В Манчестере у них была машина, которая работала, и это значило куда больше, чем впечатляющие или даже гениальные планы. Для Алана это значило, что, пока он был в отпуске, Манчестерский университет поменял свои намерения из политических соображений. В июле сэр Генри Тизард, главный научный советник Министерства обороны, увидел машину и признал, что она имеет национальное значение. Он заявил, что нужно как можно быстрее продолжить ее развитие, чтобы страна осталась лидером по производству больших вычислительных машин, несмотря на то, что в США в подобные проекты вкладывают огромные силы и средства. Он обещал исследователям полную поддержку во всем.
Это многое значило для инженеров, но не имело ничего общего с «фундаментальными математическими исследованиями», которыми собирался заниматься Ньюман, и с грантом, который ему для этого предложило Королевское общество.
То, что Тизарда устроила такая ситуация, никого не удивило. В 1948 году он поддержал идею создания атомного оружия в Великобритании (хотя уже через год поменял свое мнение, заявив, что Британия перестала быть великой державой). Правительство потратило около 100 тысяч фунтов, и эти торопливые, почти панические движения сильно контрастировали с величественным движением науки в НФЛ. Это куда больше относилось к событиям в Берлине и Праге, чем к намерениям Королевского общества (как раз тогда, в октябре 1948 года, снос бомбоубежищ вдруг прекратился). И это точно не имело никакого отношения к Алану, который оказался пешкой в большой игре. Таким образом, в контракте не было ничего ни про Ньюмана, ни про Блэккета. Ньюманом двигал исключительно математический интерес: он с отчаянием думал о том, каких результатов можно было бы достичь, если бы таланты тех, кто работал в Блэтчли, были применены в его области. Он хотел купить машину и заниматься математикой, но в тот момент стало ясно, что это невозможно: главной задачей для всех становилось развитие оборудования. Поэтому его интерес к проекту ослаб, и он не возражал, что дальнейшая работа будет проходить без него. Блэкетт же был раздражен, тем более, что он был противником развития атомного оружия.

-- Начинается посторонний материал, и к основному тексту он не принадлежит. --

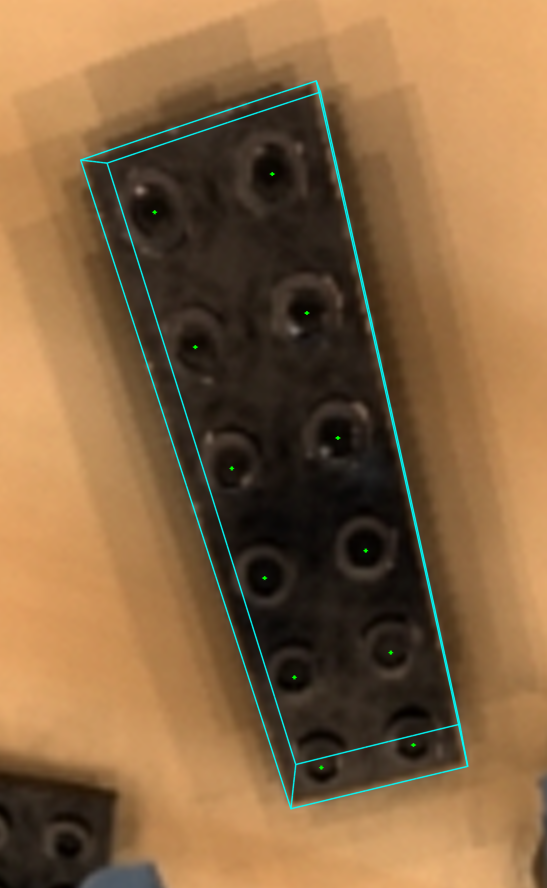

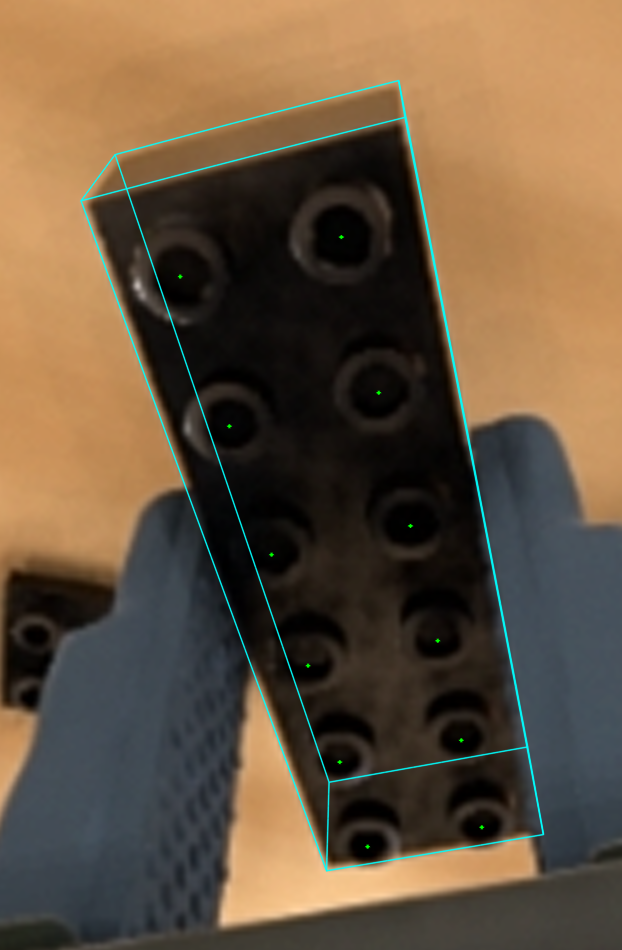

Но даже если не брать в расчет политические причины, Алан слишком поздно занялся работой над проектом. Без него уже успели принять важное решение о том, чтобы использовать в качестве резервного хранилища магнитный барабан, который разработали в Биркбек-колледже. Заряды располагались на дорожках вокруг барабана и считывались при помощи головки. Такое устройство могло заменить множество медленных, дешевых линий задержки, чтобы хранить информацию и команды, котрые не нужно использовать прямо сейчас. Еще одно новшество, изначально предложенное Ньюманом, заключалось в использовании «Б-трубки». Это была дополнительная электронно-лучевая трубка, с помощью которой можно было вносить изменения в команды. Ее можно было использовать, работая, например, с последовательностью чисел, и при этом избегать сложного программирования. В целом это противоречило принципам, которые Алан разрабатывал для ACE: согласно этим принципам, использование команд было предпочтительнее, чем введение дополнительного оборудования.
Если же говорить в целом, то все решения уже были приняты другими. Они называли ее малой экспериментальной машиной или «ребенком». Но это был чужой ребенок, а не его. Уильямс все переиграл. Сначала Дарвин надеялся, что Уильямс построит машину по инструкциям Тьюринга, а теперь Тьюринг должен был сделать так, чтобы машина Уильямса заработала. При всем желании тут не обошлось без конфликта, тем более, что группа инженеров не хотела, чтобы ими кто-то руководил. Граница между математиками и инженерами оказалась очень четкой, между ними опустился своего рода железный занавес. Этот компьютер никогда бы не стал компьютером Алана Тьюринга, как мог бы им стать ACE. Поэтому Алан постарался освободиться от какой-либо административной ответственности за этот проект настолько, насколько это было возможно. Но он мог помогать в его создании, а впоследствии, возможно, и пользоваться им. Кроме того, его привлекали зарплата в размере 1200 фунтов в год (в июне 1949 года ее повысили до 1400) и значительная свобода действий и перемещений.